Following the addition of an appellate court for all patent matters in the US — the Court of Appeals for the Federal Circuit (CAFC) — in 1982, the status quo was largely upheld for over twenty years; that is, "the Federal Circuit [...] instructed district courts to consider the totality of the circumstances when making fee determinations under §285" (page 5). But when the CAFC came across a particular case nine years ago — Brooks Furniture v. Dutailier — it decided on its own to implement a new standard: a defendant could only get attorney's fees if the lawsuit was done "in subjective bad faith and [...] [it was] objectively baseless" (page 8).

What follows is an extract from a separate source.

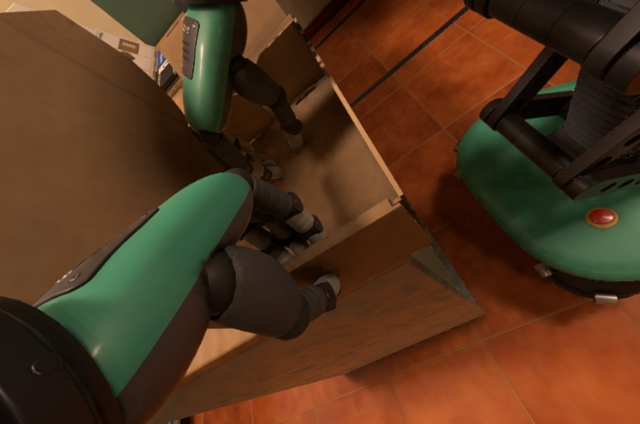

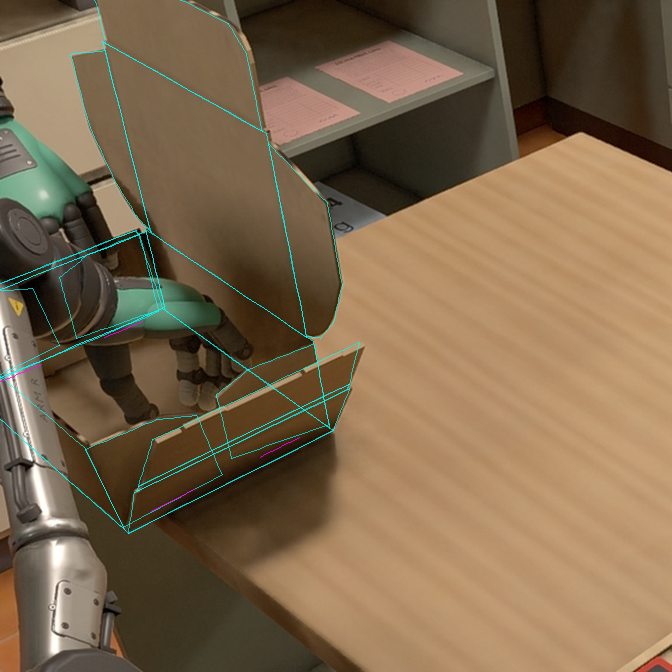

The Supreme Court has now cast aside that restrictive standard. After looking at dictionary definitions of "exceptional", SCOTUS decided on this standard (pages 7–8):

That an 'exceptional' case is simply one that stands out from others with respect to the substantive strength of a party's litigating position (considering both the governing law and the facts of the case) or the unreasonable manner in which the case was litigated. District courts may determine whether a case is 'exceptional' in the case-by-case exercise of their discretion, considering the totality of the circumstances.

Accordingly, SCOTUS reversed the CAFC's ruling, and ordered that the case go back to the lower court to resolve the attorney's fee question by following the new standard SCOTUS had established.

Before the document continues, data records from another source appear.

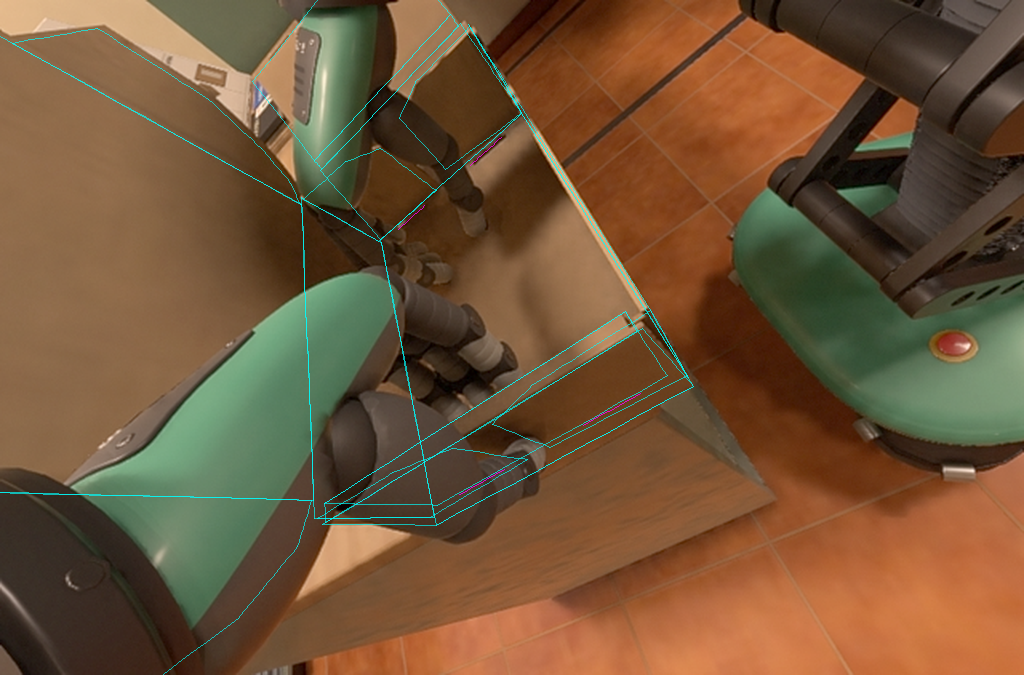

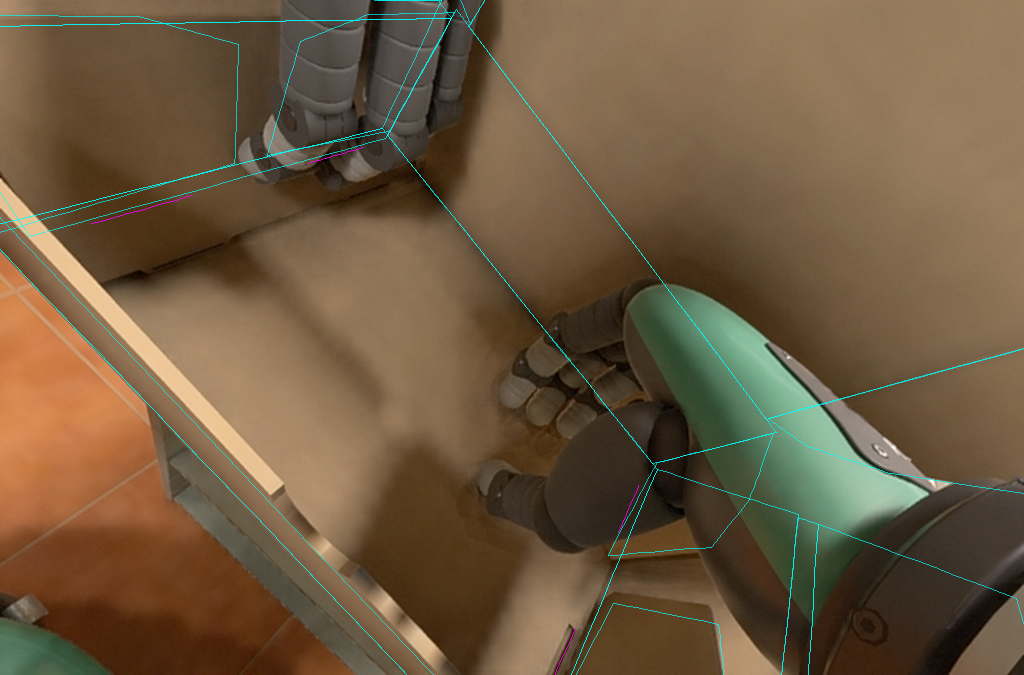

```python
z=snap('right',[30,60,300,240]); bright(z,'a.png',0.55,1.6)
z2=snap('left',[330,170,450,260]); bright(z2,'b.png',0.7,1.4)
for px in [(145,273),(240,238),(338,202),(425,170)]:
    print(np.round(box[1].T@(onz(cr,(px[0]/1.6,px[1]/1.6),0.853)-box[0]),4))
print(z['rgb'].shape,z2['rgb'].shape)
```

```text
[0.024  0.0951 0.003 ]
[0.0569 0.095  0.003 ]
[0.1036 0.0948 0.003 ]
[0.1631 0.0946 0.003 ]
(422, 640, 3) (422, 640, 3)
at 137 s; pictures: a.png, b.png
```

As the other case, Highmark v. Allcare, also dealt with attorney's fees and Section 285, the ruling [PDF] was short. The particular issue in the case was how much deference appeals courts should give to district courts that award attorney's fees in patent infringement cases. If higher courts must defer to lower courts on these rulings, it could deter frivolous litigators, because it closes off an avenue for them to keep the threat of a lawsuit alive.

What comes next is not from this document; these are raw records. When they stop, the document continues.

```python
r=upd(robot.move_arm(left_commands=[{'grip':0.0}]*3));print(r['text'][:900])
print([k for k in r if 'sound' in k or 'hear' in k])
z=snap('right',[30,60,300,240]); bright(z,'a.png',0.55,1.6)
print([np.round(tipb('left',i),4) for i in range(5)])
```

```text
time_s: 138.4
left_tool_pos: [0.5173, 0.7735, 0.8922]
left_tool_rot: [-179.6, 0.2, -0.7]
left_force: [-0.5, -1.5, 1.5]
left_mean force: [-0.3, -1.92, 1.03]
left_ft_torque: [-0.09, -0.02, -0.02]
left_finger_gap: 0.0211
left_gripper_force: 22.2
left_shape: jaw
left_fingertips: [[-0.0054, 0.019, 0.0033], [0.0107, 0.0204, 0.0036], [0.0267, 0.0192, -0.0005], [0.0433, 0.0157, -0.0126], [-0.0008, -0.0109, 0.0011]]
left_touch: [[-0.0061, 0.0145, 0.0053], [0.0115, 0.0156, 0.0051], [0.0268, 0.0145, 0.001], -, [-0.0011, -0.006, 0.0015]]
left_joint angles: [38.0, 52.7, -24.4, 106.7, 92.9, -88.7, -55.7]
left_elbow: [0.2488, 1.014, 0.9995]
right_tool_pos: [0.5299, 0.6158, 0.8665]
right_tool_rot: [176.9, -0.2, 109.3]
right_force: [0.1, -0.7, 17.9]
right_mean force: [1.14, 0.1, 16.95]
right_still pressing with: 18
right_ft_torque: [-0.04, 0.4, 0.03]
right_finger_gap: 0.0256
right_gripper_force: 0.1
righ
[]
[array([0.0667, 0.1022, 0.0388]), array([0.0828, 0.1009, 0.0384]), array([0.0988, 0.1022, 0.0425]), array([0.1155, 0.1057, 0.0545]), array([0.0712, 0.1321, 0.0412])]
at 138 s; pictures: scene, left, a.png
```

The CAFC ruled that no deference should be awarded to the lower courts. Speaking again for a unanimous SCOTUS, Sotomayor reversed this decision in light of the Octane ruling: "Because §285 commits the determination whether a case is 'exceptional' to the discretion of the district court, that decision is to be reviewed on appeal for abuse of discretion" (page 4). This effectively means that a higher court reversing an award of attorney's fees will become quite uncommon. As with Octane, SCOTUS ordered the case back to the lower courts, and for those courts to apply the SCOTUS ruling.

These rulings have already sent some waves through the patent-litigation world. Several experienced patent litigators have expressed a belief that the anti-patent-troll bill before the US Senate will now likely die because it also centered around the issue of attorney's fee awards. Some have suggested that, with the broad discretion now clearly granted to them, district courts will feel much more confident in awarding attorney's fees to successful defendants of frivolous patent litigation. Kristen Fries, an experienced patent attorney, stated on the popular patent blog "Anticipate This" that the rulings "may aid in thwarting certain 'patent trolls' from asserting patent claims that are meritless or brought in bad faith."

The US software industry may be able to relax a little. After these rulings, some potential malicious litigators may need to rethink their strategy. That could lead to fewer weak patent suits, which would at least be a step in the right direction.